I have made numerious attempts to quit smoking over the past year. I believe I find it easier if I didn’t live with a smoker. Knowing this I have decided to cut down on my smoking by at least 1 smoke a day in preparation for my quit date of 01.01.2012.
I found a few tips on the internet on how to cut down and hopefully this will attack the phyical need to smoke. I particually like the suggestions on this website:
Especially the one about putting you butts in a jar so that you can see how much you smoke and how dirty it is.
Hopefully this time it will work.
... I have had a smoke most days. I live with a smoker and when he returns from work I allow myself a treat (smoke). This seems to be developing into a pattern and instead of only having one I might get through a few more. That first one tastes like crap but you convince yourself its not that bad and go for another. before you know it you’re no longer turned off by the repulsive habit.
If I am not around smokers or have access to cigaretes I do not have the desire to have one.
... As far as everyone is concerned I have given up. I do not smoke in public or when we have guests over.
I have asked CP to take the cigarettes with him to work to prevent me from being tempted. This was extremely useful and I had a smoke free period of 36 hours. Unfortunately Friday rocked around and I had a Jim Bean & Coke which called for a smoke… Yes I know excuses, excuses, excused.
For now I am ok with I am smoking maybe 2 per a day and even then I feel terribly ill when I do. I actually feel sick in the tummy when I think about smoking or smell it. It the phyisical habit I am finding hard to break… This is something I have done for 16 years and know it will be a challenge but it can be won.

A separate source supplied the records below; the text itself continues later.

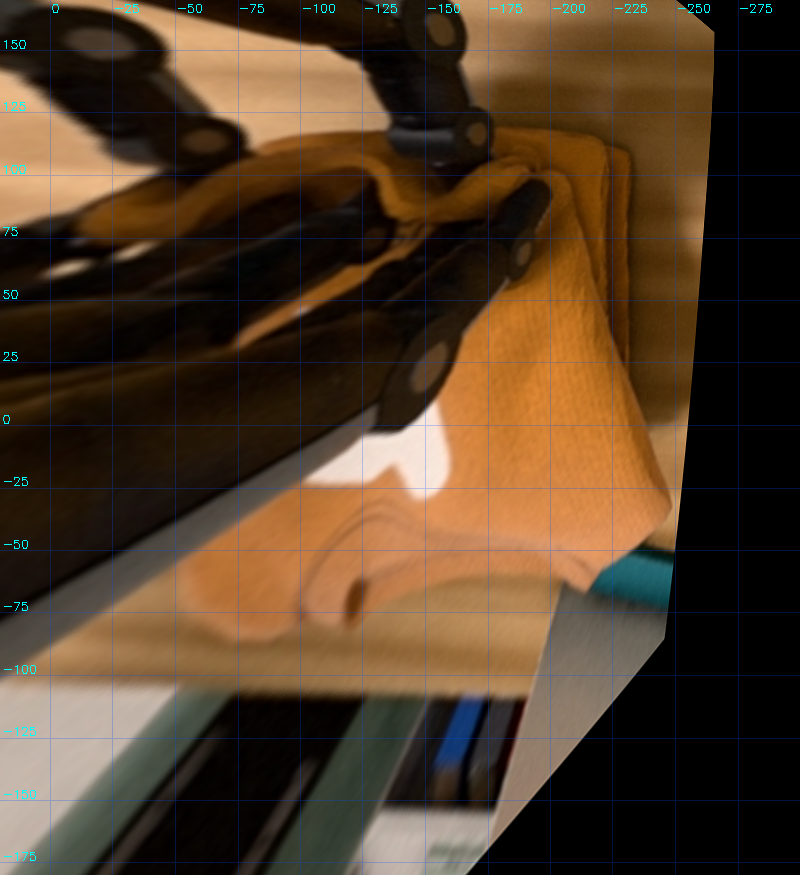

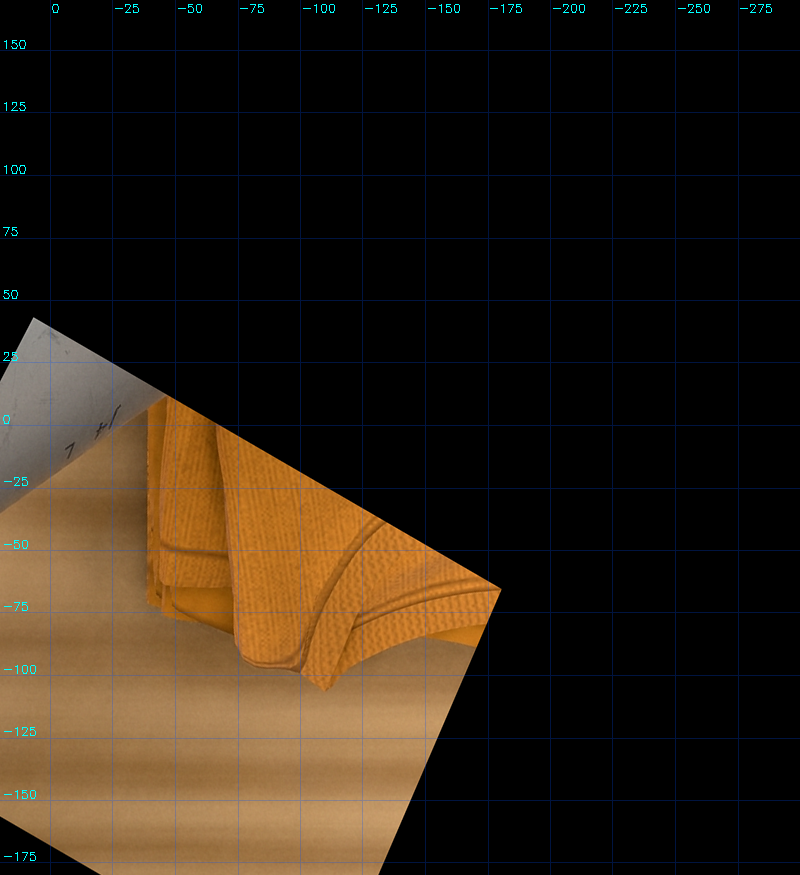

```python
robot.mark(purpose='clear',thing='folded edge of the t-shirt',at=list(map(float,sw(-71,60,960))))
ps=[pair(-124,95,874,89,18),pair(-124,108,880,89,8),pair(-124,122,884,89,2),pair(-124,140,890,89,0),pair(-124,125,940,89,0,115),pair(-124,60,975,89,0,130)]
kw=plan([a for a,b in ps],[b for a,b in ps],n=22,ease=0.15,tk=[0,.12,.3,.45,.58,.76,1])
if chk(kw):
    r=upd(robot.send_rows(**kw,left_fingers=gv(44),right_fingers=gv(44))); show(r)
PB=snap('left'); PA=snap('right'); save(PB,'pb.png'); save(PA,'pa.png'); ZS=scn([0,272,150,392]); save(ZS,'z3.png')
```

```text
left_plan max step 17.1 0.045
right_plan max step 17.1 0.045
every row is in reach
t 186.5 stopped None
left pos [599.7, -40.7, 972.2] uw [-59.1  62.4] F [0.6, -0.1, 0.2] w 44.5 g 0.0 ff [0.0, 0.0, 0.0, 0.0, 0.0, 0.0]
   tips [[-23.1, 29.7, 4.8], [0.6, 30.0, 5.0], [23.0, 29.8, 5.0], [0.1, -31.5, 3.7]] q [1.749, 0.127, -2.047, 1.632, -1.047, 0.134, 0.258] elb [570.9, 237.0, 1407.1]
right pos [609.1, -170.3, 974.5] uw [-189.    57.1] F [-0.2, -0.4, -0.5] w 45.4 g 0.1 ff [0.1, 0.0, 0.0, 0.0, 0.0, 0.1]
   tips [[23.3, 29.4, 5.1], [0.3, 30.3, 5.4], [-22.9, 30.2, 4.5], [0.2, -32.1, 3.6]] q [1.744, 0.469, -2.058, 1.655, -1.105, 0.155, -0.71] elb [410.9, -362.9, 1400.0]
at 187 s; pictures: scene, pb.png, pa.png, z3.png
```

... I have reduced my smoking by 90%... I found the hardest place for me is at home. My partner smokes and leaves them on the bench in full view. If you were on a diet and there was chocolate in the house would you be able to ignore it?

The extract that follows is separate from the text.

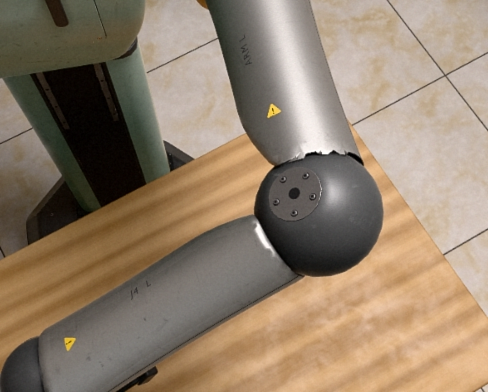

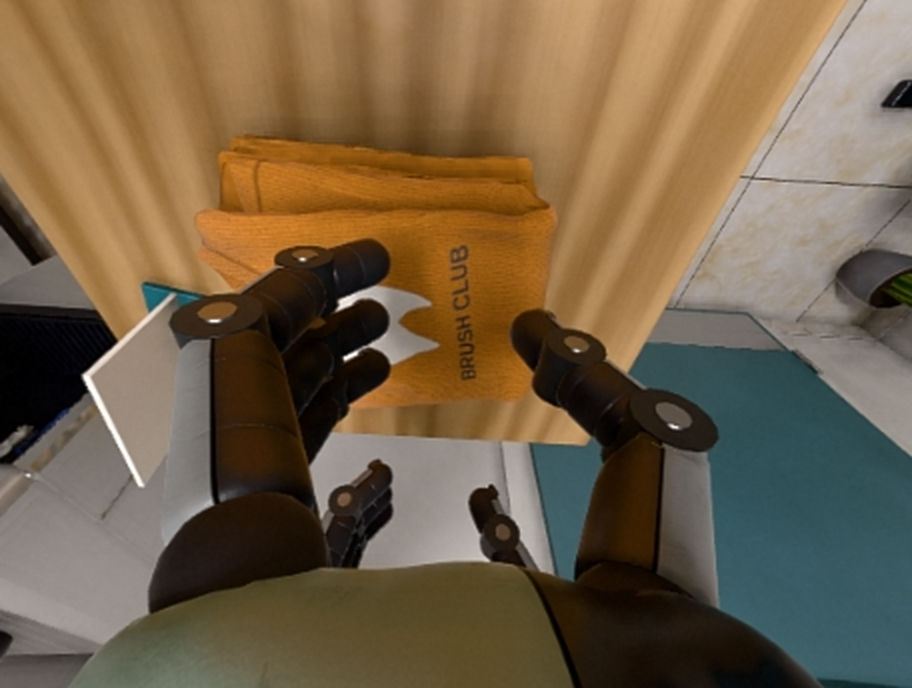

Today I have had 2 smokes and both were at home, 9 hours apart. I have tried to distract myself but it didn’t work. I did find that not being at home most of the day really helped.
I am considering buying straws and cutting them the size of ciggarettes and sucking air through them just to deal with the physical habit.

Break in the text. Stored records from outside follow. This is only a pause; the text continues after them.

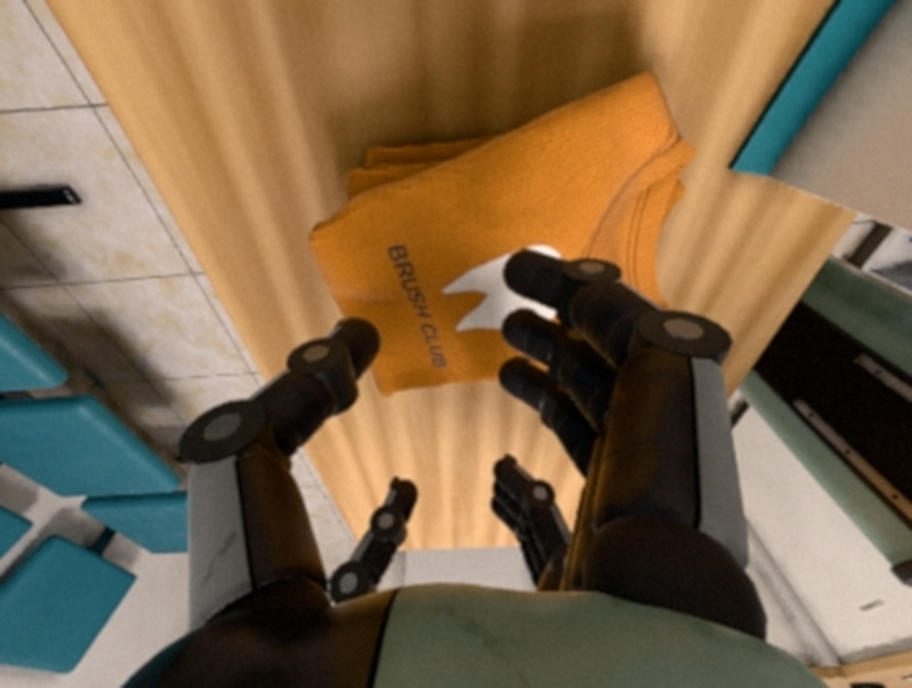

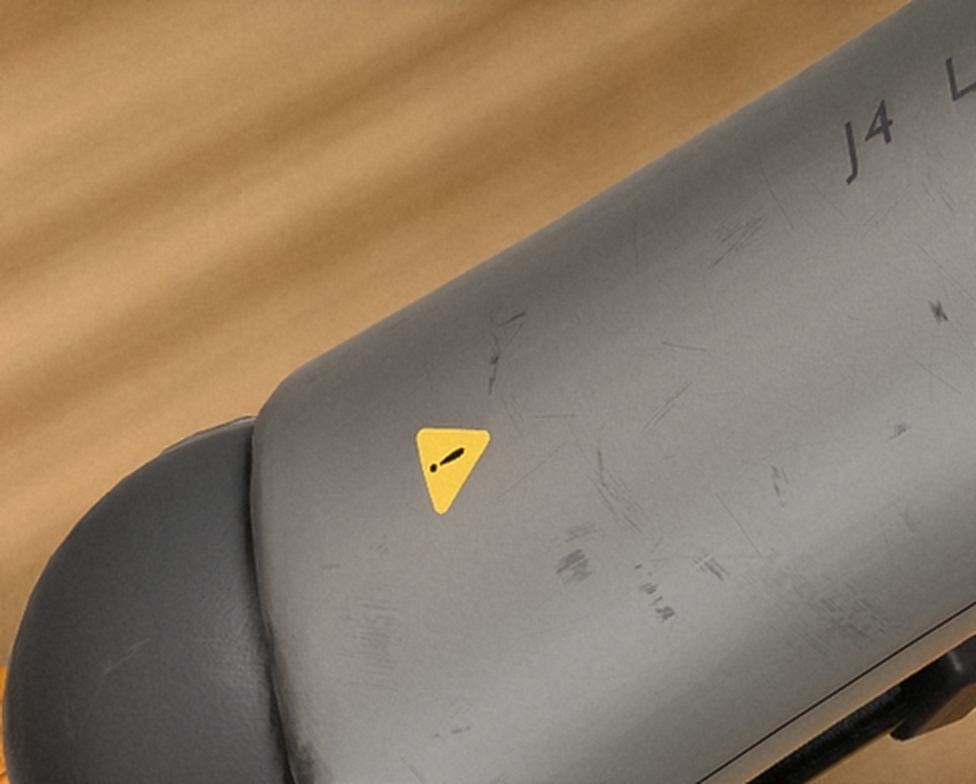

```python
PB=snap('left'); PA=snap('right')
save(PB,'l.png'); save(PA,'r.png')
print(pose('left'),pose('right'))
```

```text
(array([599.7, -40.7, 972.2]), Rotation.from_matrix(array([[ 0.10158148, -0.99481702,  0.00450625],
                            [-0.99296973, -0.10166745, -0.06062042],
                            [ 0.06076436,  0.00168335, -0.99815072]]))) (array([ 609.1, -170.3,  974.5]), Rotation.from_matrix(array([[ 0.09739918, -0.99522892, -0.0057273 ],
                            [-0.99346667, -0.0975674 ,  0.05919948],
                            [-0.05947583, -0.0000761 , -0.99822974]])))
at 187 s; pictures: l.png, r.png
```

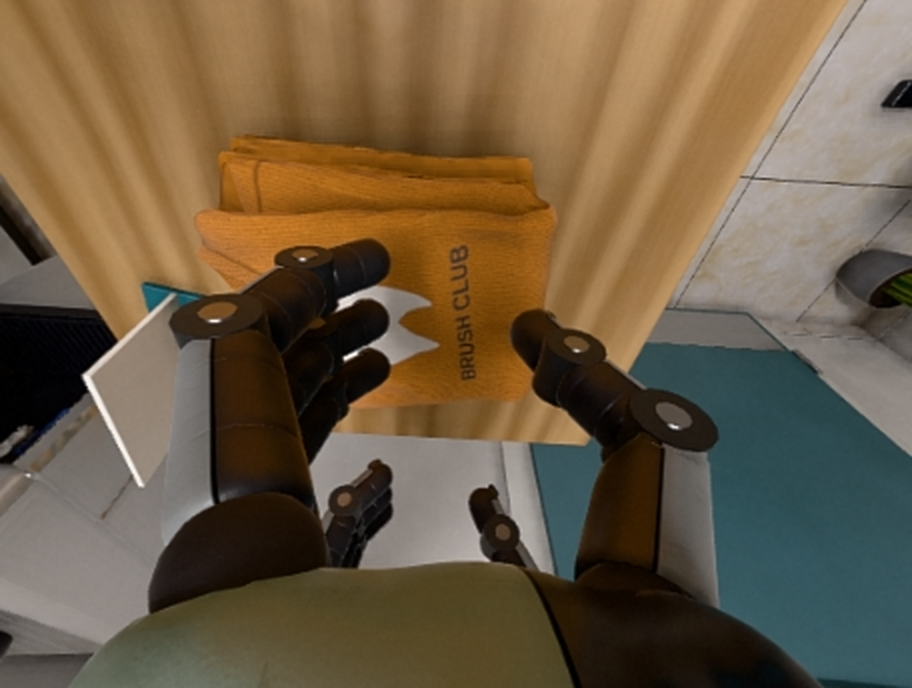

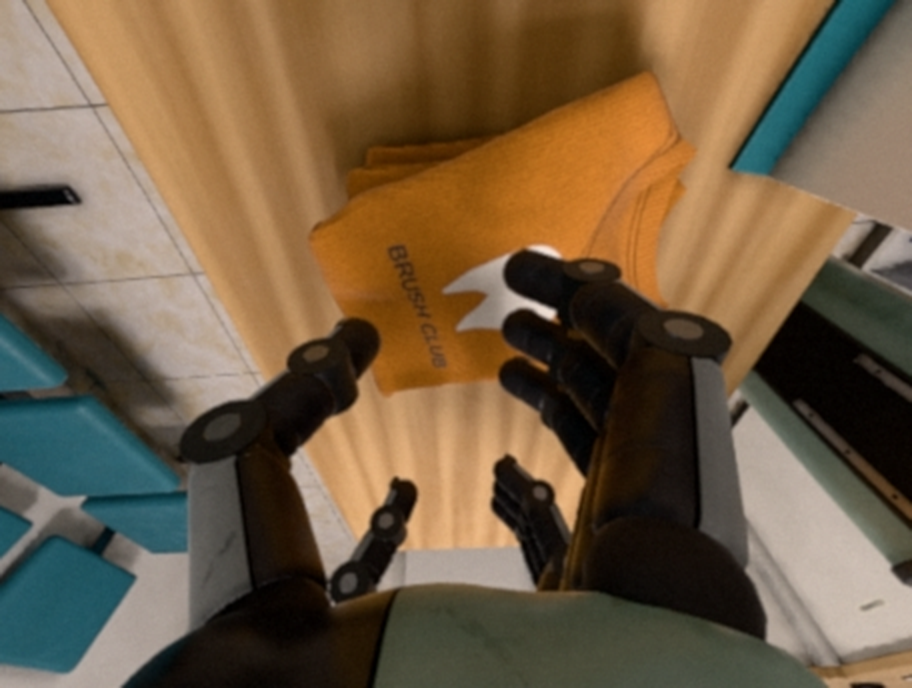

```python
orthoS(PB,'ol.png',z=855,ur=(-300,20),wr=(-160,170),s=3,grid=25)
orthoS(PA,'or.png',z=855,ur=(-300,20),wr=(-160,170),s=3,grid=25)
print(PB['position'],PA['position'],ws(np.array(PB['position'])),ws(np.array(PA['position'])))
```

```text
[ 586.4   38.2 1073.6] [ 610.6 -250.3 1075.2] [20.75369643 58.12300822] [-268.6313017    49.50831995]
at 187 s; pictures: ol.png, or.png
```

I find this habit rather hard to break. Today I have had headaches, felt like throwing up and generally felt like crap. I should use it as motivation, I mean who wants to put their body through that every time they give in to their habit? I guess thats why the first 24 hours are the hardest and I have previously failed.
... I still feel the need to smoke so breaking the habit will be hard.
They say it takes 30 days to break a habit. This shows how hard it can be and to give myself a break if I fail and pat myself on the back for everyday I succeed.
A helpful site: http://www.wikihow.com/Break-a-Habit
I have the nicotine replacement therapy ready… just waiting till I run our of ciggerates before implementing it. I am down to my last packet so by the weekend I will be quitting.
It used to be a social thing for me or that was my old excuse for not giving up. Now that I’m home all the time its just me so there is no social aspect left.
Truthfully I’m scared that I will fail again and am not really motivated to quit. I just think I’ll give it a go and see if it works this time as there is less outside influence or people to encourage me in the wrong direction.
A great friend of mine has just been diagonosed with fatty liver disease. She is obese and has bad eating habits. It is becoming apparent our bad habits are catching up with us at 32 years of age. This scares me very much.
I have just recently had my first child and I want to be there to support her through the changes of life. I also want to have a better quality of life and smoking inhibits this.
Another good friend (the super healthy one) said she knew how addictive smoking was when I couldn’t give up during pregnancy. I explained to her I have made numerous attempts to give up smoking and she said just take it one day at a time.
A great motivator is that I will be the only one to understand what my daughter will go through and I would be her fearcest protector. No one else will be able to offer her these things.
The health talk between us girls last night gave me food for thought….
Since falling pregnant and having a baby (breast feeding) I have come down with five colds. I have had ear infections for over 7 weeks now.
Searching through our medicine cabinet for nicotine patches I found medication that expired in 2004. Wow that needed to be cleared out.
Tomorrow I start the nicotine therapy and hopefully give up for good. This is attempt number 5 and the fact I want to see my child grow up should be motivation enough.
Ok bring on the lectures…. I am still smoking and yes its 15 per a day.
During the first trimester I cut it right down (1) because I felt sick. 2nd trimester picked the bad habit back up. I have 3 weeks before I enter the third trimester, which they say is the strongest growth period and your last chance to reduce the effects of smoking in a fetus.
I am trying to cut down by one smoke a day…. Until I reach nil.
Skin is clearer, teeth cleaner downside…. I am a lttle grumpy & small things r upsetting me.
I have yet to have a smoke free day. Funny thing is I don’t want to smoke but my body is compelling me, so I have one just to shut it up. The reactions to giving up are painful yet remind me why I need to be strong.
Today is loaded with destractions which will help in this task.